Muqeet et al. [16] focused on the idea of the advanced energy management system (AEMS) to smooth energy flow in a campus MG. For this purpose, the authors introduced some relevant projects and addressed the optimization techniques including high-reliability distribution system (HRDS), control and management system operation, MILP, MICP, PSO, TLBO, multi-agent system (MAS)-based, two-stage stochastic programming, MINLP, and NSGA.
Pourbehzadi et al. [13] addressed some of the optimization methods: AHP, cuckoo search/bat algorithm, DP, genetic optimization/generating sets search algorithm, GWO, hybrid robust/stochastic, imperialist competitive/MCS, multi-objective GA, NSGA II/Fuzzy clustering, decentralized control/multi-agent, MINLP, PSO/Q-learning, stochastic programming, two-step method, and weighted majority algorithm.
Abdi et al. [1] addressed different mathematical-based methods suggested for the OPF problems: distributed and parallel OPF (DPOPF), multiphase OPF (MOPF), OPF approach based on linearization and approximation, OPF approach based on considering storage devices, unbalanced three-phase OPF (TOPF), alternating direction method of multipliers (ADMM), OPF based on the simultaneous formulation of the post-contingency flows, and uncertainty-based OPF models. These approaches can be handled in terms of system type (three phases versus single phase), system balance (balanced versus unbalanced), operational state (islanded versus grid-connected mode), network topology (distribution versus transmission), programming model (dynamic versus static), control strategy (centralized versus decentralized control), multi-agent versus central agent, solution algorithm (mathematical approach versus heuristic algorithm), and realistic description (deterministic versus uncertainty).
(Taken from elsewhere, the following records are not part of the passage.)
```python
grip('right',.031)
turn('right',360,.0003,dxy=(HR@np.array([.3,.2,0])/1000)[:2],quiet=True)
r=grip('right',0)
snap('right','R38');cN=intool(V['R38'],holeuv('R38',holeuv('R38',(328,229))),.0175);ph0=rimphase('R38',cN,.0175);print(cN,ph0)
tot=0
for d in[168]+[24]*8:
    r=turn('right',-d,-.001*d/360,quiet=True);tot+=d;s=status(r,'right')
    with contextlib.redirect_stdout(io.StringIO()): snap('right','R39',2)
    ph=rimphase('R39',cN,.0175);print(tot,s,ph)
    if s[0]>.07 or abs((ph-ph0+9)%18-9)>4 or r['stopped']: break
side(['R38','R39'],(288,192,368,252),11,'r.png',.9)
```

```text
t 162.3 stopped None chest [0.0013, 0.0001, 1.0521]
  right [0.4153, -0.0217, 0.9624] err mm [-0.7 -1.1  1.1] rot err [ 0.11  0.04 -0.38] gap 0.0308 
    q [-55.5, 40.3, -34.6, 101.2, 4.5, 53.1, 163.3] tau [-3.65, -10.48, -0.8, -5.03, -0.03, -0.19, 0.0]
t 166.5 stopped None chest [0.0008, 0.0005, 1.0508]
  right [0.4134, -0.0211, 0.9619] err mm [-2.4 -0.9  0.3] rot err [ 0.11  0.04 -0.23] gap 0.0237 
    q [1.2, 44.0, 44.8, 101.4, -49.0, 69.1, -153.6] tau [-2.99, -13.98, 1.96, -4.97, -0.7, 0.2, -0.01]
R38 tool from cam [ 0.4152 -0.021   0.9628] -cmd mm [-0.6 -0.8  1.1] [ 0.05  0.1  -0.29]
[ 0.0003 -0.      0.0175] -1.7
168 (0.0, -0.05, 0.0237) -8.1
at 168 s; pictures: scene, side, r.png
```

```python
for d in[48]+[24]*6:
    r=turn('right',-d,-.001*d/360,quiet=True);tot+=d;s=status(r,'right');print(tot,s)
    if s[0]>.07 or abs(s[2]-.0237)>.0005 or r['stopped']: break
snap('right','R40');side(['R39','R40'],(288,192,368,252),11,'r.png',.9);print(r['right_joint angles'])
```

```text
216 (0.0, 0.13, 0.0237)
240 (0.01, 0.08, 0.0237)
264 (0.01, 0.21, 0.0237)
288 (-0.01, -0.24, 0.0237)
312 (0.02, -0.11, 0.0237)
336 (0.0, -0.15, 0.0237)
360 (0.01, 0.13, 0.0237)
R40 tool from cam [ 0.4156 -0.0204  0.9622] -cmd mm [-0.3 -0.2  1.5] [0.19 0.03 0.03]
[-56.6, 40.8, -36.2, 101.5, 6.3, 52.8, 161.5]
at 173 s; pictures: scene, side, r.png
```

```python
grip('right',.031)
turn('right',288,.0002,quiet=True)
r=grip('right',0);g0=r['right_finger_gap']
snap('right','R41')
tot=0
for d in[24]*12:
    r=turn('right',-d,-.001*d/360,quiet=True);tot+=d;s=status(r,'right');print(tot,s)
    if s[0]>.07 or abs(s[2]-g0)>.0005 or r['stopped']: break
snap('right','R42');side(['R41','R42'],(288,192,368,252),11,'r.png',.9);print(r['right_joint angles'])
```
2.10. Forecasting Algorithms and Energy Management Strategies

In Ref. [9], focusing on accurately forecasting power generation and load-to-energy management in MGs, forecasting algorithms for the power supply side and load demand were addressed. The forecasting techniques in two categories of hybrid and single models were discussed. In hybrid models, the combination of artificial neural network (ANN) with wavelet, Fuzzy logic, support vector machines (SVMs), and genetic algorithm (GA) were detailed. The single models were classified into artificial intelligence (AI) (including SVM, Fuzzy logic, and ANN) and parametric techniques (including statistic methods and the Kalman filter).
Battula et al. [12] discussed the forecasting techniques for EM of MGs in terms of different parameters (including load, price, and weather). They categorized them into different types based on the required foresting period, including very short-term (from multi seconds to 30 min, used for the dynamic control of RES to the load requirements); short-term (from 30 min to 6 h, used for energy scheduling of different sources and storage devices); medium-term (from 6 h to one day, used for market pricing); long-term (from one day to one week, used for maintenance and load dispatch). In another classification, the forecasting models were categorized based on the used model, linear (including time series; dynamic programming (state space and ARMA)) and non-linear (SVM; Markov chain; stochastic; Fuzzy neural; ANN (supervised, unsupervised, and reinforced)).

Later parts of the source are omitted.